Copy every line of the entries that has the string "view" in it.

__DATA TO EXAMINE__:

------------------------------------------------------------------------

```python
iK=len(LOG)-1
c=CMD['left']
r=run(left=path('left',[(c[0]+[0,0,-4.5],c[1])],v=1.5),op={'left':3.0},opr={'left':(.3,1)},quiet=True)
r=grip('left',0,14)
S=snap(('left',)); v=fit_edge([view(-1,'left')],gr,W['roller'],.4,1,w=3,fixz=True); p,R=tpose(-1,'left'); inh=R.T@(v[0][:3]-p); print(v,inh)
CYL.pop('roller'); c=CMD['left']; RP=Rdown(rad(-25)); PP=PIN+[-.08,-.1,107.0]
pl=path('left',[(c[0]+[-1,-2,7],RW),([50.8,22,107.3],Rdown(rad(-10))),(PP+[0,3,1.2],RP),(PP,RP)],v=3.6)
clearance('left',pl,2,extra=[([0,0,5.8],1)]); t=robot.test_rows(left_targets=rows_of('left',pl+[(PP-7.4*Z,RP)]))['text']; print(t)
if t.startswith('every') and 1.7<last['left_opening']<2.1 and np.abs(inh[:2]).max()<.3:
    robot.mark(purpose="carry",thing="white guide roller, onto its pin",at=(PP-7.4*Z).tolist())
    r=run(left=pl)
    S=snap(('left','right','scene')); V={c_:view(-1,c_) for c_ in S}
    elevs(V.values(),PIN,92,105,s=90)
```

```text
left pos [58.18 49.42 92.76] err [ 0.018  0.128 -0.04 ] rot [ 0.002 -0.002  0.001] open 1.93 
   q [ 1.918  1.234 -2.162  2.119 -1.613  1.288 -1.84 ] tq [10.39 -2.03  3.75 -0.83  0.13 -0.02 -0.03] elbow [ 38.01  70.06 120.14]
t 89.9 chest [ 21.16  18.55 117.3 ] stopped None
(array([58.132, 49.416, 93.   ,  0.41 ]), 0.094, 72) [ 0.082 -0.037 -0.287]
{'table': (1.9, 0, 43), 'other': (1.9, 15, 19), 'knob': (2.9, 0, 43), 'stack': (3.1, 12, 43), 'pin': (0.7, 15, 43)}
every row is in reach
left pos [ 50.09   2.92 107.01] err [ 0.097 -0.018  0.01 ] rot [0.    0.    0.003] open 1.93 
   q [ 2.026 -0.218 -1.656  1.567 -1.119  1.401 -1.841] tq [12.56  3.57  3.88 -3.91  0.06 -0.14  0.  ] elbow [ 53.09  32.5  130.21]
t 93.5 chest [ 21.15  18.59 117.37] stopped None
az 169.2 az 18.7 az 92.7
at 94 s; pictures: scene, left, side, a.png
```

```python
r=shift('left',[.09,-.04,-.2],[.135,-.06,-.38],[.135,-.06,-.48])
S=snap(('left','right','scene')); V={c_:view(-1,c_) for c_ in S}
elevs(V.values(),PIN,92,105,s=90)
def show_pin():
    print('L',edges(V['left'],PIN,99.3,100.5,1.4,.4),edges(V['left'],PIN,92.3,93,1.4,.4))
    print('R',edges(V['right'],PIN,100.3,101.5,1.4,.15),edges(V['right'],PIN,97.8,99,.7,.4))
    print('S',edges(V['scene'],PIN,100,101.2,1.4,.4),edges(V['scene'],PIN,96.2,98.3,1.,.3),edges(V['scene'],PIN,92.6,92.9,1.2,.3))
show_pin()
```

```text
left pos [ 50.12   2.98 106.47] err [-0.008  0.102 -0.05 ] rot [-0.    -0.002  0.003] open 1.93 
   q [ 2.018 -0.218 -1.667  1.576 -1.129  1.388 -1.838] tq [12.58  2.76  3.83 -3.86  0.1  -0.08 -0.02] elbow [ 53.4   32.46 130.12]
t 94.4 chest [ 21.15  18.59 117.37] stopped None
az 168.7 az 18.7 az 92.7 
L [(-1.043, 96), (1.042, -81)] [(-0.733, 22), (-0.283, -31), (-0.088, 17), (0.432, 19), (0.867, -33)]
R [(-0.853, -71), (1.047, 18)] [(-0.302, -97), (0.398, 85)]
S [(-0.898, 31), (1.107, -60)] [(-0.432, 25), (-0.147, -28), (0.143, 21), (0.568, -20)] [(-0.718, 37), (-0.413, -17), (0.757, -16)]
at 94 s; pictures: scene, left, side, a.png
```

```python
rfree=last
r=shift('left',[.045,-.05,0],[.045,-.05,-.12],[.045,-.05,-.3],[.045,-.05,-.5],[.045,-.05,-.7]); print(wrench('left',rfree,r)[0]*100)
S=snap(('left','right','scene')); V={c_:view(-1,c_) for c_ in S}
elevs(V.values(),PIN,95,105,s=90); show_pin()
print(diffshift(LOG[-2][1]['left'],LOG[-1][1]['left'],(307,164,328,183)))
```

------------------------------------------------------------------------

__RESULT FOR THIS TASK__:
S=snap(('left',)); v=fit_edge([view(-1,'left')],gr,W['roller'],.4,1,w=3,fixz=True); p,R=tpose(-1,'left'); inh=R.T@(v[0][:3]-p); print(v,inh)
    S=snap(('left','right','scene')); V={c_:view(-1,c_) for c_ in S}
S=snap(('left','right','scene')); V={c_:view(-1,c_) for c_ in S}
S=snap(('left','right','scene')); V={c_:view(-1,c_) for c_ in S}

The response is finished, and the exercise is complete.